Second, TrueCar was “separately aware that its ads left consumers with a false impression about the process of purchasing a new vehicle through TrueCar,” as shown by evidence from several years before it discontinued the claim. Its Chief Product Officer told the CEO that customers were using TrueCar to “configure a virtual vehicle that has less than a 2% chance of existing on a dealer’s lot.” He continued: “when we send in our prospects with a certificate of a bullshit virtual vehicle, we don’t arm them with the proper tools to ensure they know we have their back at the most critical moment.” In deposition, he walked back the 2% figure, but yikes.  Separately, a TrueCar executive noted a consumer survey finding that 80% of respondents stated that TrueCar-affiliated dealers did not honor the “Guaranteed Savings” certificate.

There was also evidence that TrueCar acted against the advice of counsel in listing a factory invoice price on the TrueCar Curve. And a dealer from TrueCar-affiliated dealership that was active in an advisory committee called the “TrueCar dealer council” told TrueCar that certain manufacturers “strictly prohibited” their dealerships “from advertising a price below dealer invoice” as a way “to prevent ‘bait and switch’ advertisements.” He stated, “Many car buyers believe that the dealer invoice is the true cost of the car; it is not.”

There was evidence that weighed against a finding of willfulness.

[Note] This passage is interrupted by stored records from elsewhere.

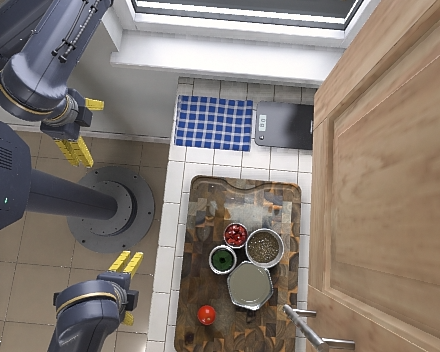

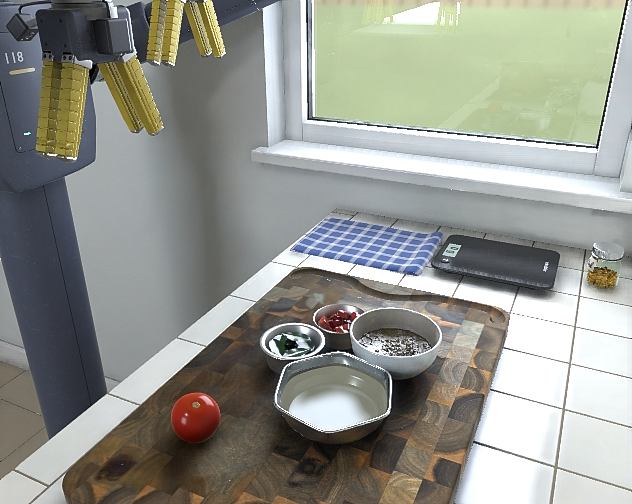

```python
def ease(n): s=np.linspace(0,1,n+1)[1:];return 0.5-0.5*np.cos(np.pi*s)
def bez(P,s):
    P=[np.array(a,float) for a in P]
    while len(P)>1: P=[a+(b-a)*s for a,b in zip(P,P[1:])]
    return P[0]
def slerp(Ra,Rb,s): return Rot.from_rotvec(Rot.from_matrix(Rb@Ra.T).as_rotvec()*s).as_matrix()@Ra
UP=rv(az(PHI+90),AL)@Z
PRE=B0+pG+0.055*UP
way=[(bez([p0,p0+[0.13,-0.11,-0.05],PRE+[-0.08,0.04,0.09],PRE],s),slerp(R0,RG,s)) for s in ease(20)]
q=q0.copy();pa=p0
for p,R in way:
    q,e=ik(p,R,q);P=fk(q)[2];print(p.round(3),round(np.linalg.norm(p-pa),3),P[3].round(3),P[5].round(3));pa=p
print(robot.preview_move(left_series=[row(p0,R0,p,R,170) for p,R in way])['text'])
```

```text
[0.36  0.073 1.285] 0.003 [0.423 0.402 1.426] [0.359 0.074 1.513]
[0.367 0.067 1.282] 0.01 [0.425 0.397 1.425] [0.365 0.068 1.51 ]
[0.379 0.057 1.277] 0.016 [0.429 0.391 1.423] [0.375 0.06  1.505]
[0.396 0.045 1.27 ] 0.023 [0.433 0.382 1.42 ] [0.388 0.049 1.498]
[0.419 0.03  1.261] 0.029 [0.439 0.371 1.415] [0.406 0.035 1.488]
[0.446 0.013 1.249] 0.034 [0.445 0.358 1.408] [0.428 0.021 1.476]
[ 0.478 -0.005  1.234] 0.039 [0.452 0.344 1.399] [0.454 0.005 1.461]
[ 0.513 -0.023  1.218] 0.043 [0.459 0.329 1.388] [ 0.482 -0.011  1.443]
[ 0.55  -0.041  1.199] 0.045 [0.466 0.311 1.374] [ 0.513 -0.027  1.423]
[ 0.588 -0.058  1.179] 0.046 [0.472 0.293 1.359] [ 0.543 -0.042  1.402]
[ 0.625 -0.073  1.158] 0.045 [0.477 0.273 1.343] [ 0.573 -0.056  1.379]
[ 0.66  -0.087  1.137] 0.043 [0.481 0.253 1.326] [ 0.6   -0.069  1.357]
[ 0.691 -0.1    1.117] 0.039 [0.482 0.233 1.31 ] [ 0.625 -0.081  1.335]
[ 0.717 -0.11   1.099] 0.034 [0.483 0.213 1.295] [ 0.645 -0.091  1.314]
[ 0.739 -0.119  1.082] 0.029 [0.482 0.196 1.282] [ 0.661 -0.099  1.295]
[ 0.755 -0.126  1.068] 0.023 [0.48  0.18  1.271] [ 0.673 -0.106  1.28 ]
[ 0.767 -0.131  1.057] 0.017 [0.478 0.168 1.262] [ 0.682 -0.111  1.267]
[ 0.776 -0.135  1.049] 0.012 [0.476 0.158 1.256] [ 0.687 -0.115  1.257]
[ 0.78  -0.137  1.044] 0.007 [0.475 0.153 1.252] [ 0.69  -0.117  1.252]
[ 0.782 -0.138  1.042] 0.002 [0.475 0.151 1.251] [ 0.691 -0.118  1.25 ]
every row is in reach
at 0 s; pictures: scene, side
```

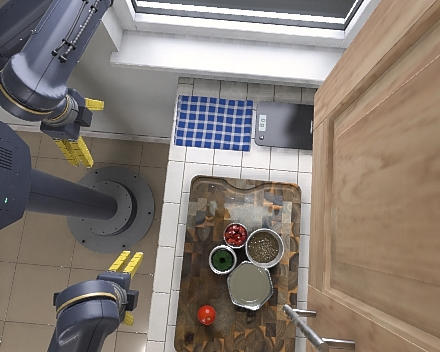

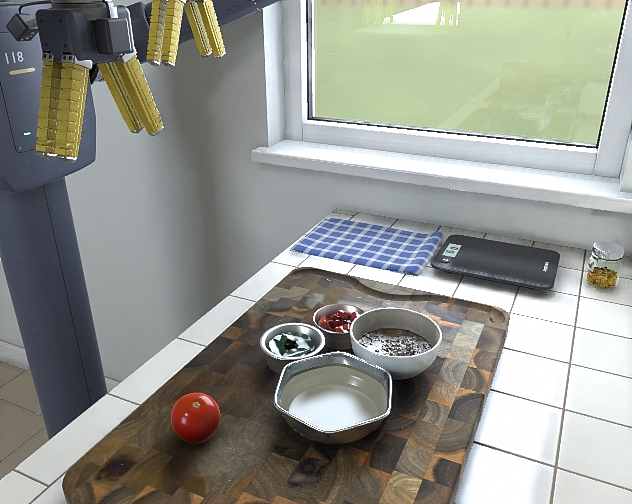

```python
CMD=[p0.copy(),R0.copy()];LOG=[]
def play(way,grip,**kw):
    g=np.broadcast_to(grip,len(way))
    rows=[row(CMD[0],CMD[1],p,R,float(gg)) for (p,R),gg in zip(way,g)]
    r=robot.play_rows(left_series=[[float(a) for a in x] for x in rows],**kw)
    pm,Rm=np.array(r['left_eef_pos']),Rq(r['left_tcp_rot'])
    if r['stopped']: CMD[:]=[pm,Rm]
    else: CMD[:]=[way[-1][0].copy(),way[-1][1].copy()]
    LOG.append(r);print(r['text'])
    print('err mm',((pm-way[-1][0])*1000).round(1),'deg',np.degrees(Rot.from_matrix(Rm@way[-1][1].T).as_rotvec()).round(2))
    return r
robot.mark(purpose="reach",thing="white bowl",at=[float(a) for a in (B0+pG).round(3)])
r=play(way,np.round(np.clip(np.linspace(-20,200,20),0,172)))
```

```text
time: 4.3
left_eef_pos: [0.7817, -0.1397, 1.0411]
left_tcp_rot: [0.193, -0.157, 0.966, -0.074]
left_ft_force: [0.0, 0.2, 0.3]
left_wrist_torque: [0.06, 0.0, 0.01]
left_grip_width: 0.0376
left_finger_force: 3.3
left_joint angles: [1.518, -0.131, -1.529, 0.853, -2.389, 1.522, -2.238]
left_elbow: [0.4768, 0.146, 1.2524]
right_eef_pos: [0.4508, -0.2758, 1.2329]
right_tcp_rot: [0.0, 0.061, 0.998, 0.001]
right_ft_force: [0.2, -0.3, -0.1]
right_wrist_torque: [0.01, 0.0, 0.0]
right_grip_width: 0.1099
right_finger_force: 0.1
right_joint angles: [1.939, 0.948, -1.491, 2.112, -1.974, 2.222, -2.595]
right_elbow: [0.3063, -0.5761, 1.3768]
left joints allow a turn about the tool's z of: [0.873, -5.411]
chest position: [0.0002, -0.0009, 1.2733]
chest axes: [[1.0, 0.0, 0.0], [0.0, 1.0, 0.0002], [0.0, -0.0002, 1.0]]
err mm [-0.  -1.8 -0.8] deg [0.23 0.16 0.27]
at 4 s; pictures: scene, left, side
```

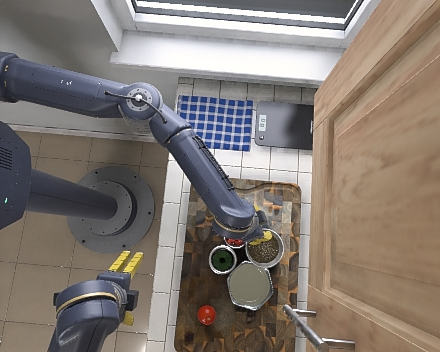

TrueCar stopped running the disputed advertisements in 2016 (the evidence above was mostly from 2013). The homepage included a disclaimer stating that “[e]ach dealer sets its own pricing. Your actual purchase price is negotiated between you and the dealer.” Disappointingly, although TrueCar’s chief marketing officer described the text as “mouse print,” the court considered the disclaimer to be “some evidence” that TrueCar qualified its “negotiation-free” claim on its homepage, rather than simply contradicting the explicit, key claim in ads. 

TrueCar argued that it didn’t profit from its advertisements, meaning that “there are no profits to disgorge” after accounting for its operating expenses. But a court of equity “has considerable discretion in deciding whether operating expenses during a start-up period ought to be netted against profits in a later period.”

A reasonable trier of fact could conclude that TrueCar willfully violated the Lanham Act’s prohibition against false advertising and profited therefrom.  Injunctive relief and corrective advertising also remained remedies on the table.

State law claims were stayed pending resolution of the Lanham Act claim—which sounds like it’s headed for a bench trial.